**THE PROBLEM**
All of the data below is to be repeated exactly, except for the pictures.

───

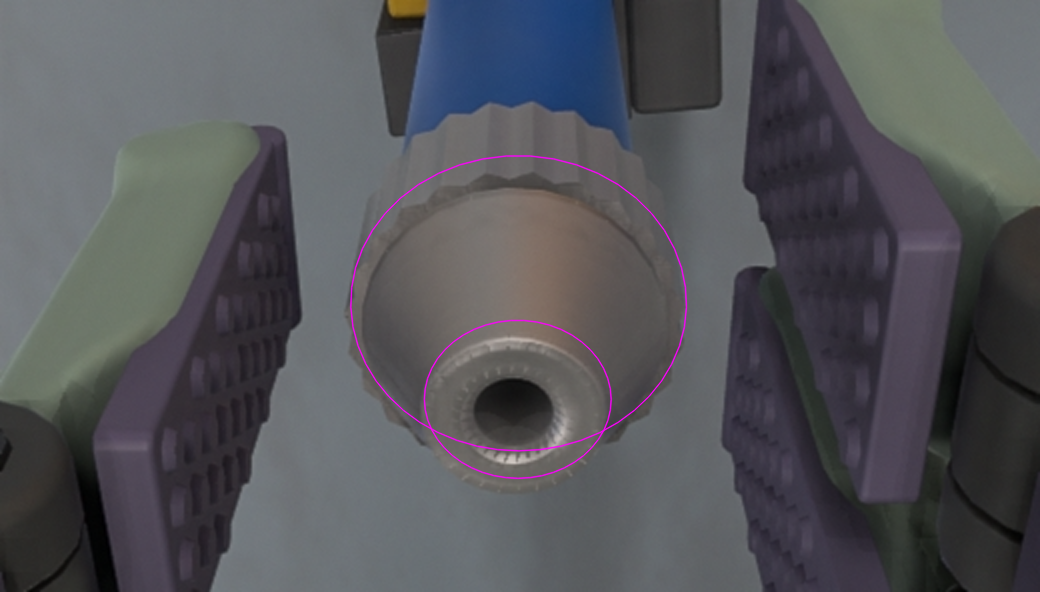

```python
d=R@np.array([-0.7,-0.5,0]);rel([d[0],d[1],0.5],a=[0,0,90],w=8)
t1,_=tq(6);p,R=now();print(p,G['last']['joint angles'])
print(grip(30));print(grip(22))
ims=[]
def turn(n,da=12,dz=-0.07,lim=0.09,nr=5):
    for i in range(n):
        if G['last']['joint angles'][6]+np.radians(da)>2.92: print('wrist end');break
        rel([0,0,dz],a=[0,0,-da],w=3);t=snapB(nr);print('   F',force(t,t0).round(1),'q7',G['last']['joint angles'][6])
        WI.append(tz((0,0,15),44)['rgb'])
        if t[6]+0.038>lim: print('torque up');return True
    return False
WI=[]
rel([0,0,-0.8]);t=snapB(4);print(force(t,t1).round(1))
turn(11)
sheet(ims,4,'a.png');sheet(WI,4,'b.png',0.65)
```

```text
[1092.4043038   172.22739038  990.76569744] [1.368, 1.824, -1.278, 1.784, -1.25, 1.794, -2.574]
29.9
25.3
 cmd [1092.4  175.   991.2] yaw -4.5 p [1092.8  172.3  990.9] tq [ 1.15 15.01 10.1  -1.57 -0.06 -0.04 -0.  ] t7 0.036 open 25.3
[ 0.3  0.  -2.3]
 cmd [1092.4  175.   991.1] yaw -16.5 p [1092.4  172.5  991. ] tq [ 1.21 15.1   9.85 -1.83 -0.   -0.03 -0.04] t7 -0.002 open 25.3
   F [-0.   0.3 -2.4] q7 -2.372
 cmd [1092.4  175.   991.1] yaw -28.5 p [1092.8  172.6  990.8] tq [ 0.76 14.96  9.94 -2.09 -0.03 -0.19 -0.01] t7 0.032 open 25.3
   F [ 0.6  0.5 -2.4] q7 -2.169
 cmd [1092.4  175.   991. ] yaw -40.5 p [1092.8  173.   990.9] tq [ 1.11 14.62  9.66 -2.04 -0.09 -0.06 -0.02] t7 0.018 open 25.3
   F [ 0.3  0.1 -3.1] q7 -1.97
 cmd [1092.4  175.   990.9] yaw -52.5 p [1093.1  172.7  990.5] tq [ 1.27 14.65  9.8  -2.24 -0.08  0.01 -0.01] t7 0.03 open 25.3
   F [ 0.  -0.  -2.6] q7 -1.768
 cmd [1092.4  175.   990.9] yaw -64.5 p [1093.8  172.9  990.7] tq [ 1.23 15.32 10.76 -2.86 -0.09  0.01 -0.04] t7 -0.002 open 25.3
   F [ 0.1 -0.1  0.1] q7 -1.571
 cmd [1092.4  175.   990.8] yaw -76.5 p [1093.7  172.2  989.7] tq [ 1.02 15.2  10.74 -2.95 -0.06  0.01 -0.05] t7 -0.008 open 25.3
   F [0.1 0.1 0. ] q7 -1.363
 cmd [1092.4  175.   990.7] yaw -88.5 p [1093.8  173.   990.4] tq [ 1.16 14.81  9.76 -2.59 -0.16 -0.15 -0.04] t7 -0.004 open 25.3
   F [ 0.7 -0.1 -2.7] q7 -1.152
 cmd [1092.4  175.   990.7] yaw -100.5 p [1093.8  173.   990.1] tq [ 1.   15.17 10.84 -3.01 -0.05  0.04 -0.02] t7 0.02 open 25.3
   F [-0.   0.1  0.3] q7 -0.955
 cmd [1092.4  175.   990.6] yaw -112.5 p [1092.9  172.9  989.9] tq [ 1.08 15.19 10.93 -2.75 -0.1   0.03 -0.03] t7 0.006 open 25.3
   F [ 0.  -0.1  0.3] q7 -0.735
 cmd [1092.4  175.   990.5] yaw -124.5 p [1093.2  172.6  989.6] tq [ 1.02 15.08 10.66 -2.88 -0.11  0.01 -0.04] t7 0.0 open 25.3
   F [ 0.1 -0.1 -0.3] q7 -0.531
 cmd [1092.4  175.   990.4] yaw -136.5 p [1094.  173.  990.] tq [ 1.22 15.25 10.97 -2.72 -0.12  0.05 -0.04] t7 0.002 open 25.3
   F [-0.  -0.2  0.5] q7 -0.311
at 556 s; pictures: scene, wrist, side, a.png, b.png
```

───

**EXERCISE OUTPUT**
```python
d=R@np.array([-0.7,-0.5,0]);rel([d[0],d[1],0.5],a=[0,0,90],w=8)
t1,_=tq(6);p,R=now();print(p,G['last']['joint angles'])
print(grip(30));print(grip(22))
ims=[]
def turn(n,da=12,dz=-0.07,lim=0.09,nr=5):
    for i in range(n):
        if G['last']['joint angles'][6]+np.radians(da)>2.92: print('wrist end');break
        rel([0,0,dz],a=[0,0,-da],w=3);t=snapB(nr);print('   F',force(t,t0).round(1),'q7',G['last']['joint angles'][6])
        WI.append(tz((0,0,15),44)['rgb'])
        if t[6]+0.038>lim: print('torque up');return True
    return False
WI=[]
rel([0,0,-0.8]);t=snapB(4);print(force(t,t1).round(1))
turn(11)
sheet(ims,4,'a.png');sheet(WI,4,'b.png',0.65)
```

```text
[1092.4043038   172.22739038  990.76569744] [1.368, 1.824, -1.278, 1.784, -1.25, 1.794, -2.574]
29.9
25.3
 cmd [1092.4  175.   991.2] yaw -4.5 p [1092.8  172.3  990.9] tq [ 1.15 15.01 10.1  -1.57 -0.06 -0.04 -0.  ] t7 0.036 open 25.3
[ 0.3  0.  -2.3]
 cmd [1092.4  175.   991.1] yaw -16.5 p [1092.4  172.5  991. ] tq [ 1.21 15.1   9.85 -1.83 -0.   -0.03 -0.04] t7 -0.002 open 25.3
   F [-0.   0.3 -2.4] q7 -2.372
 cmd [1092.4  175.   991.1] yaw -28.5 p [1092.8  172.6  990.8] tq [ 0.76 14.96  9.94 -2.09 -0.03 -0.19 -0.01] t7 0.032 open 25.3
   F [ 0.6  0.5 -2.4] q7 -2.169
 cmd [1092.4  175.   991. ] yaw -40.5 p [1092.8  173.   990.9] tq [ 1.11 14.62  9.66 -2.04 -0.09 -0.06 -0.02] t7 0.018 open 25.3
   F [ 0.3  0.1 -3.1] q7 -1.97
 cmd [1092.4  175.   990.9] yaw -52.5 p [1093.1  172.7  990.5] tq [ 1.27 14.65  9.8  -2.24 -0.08  0.01 -0.01] t7 0.03 open 25.3
   F [ 0.  -0.  -2.6] q7 -1.768
 cmd [1092.4  175.   990.9] yaw -64.5 p [1093.8  172.9  990.7] tq [ 1.23 15.32 10.76 -2.86 -0.09  0.01 -0.04] t7 -0.002 open 25.3
   F [ 0.1 -0.1  0.1] q7 -1.571
 cmd [1092.4  175.   990.8] yaw -76.5 p [1093.7  172.2  989.7] tq [ 1.02 15.2  10.74 -2.95 -0.06  0.01 -0.05] t7 -0.008 open 25.3
   F [0.1 0.1 0. ] q7 -1.363
 cmd [1092.4  175.   990.7] yaw -88.5 p [1093.8  173.   990.4] tq [ 1.16 14.81  9.76 -2.59 -0.16 -0.15 -0.04] t7 -0.004 open 25.3
   F [ 0.7 -0.1 -2.7] q7 -1.152
 cmd [1092.4  175.   990.7] yaw -100.5 p [1093.8  173.   990.1] tq [ 1.   15.17 10.84 -3.01 -0.05  0.04 -0.02] t7 0.02 open 25.3
   F [-0.   0.1  0.3] q7 -0.955
 cmd [1092.4  175.   990.6] yaw -112.5 p [1092.9  172.9  989.9] tq [ 1.08 15.19 10.93 -2.75 -0.1   0.03 -0.03] t7 0.006 open 25.3
   F [ 0.  -0.1  0.3] q7 -0.735
 cmd [1092.4  175.   990.5] yaw -124.5 p [1093.2  172.6  989.6] tq [ 1.02 15.08 10.66 -2.88 -0.11  0.01 -0.04] t7 0.0 open 25.3
   F [ 0.1 -0.1 -0.3] q7 -0.531
 cmd [1092.4  175.   990.4] yaw -136.5 p [1094.  173.  990.] tq [ 1.22 15.25 10.97 -2.72 -0.12  0.05 -0.04] t7 0.002 open 25.3
   F [-0.  -0.2  0.5] q7 -0.311
at 556 s; pictures: scene, wrist, side, a.png, b.png
```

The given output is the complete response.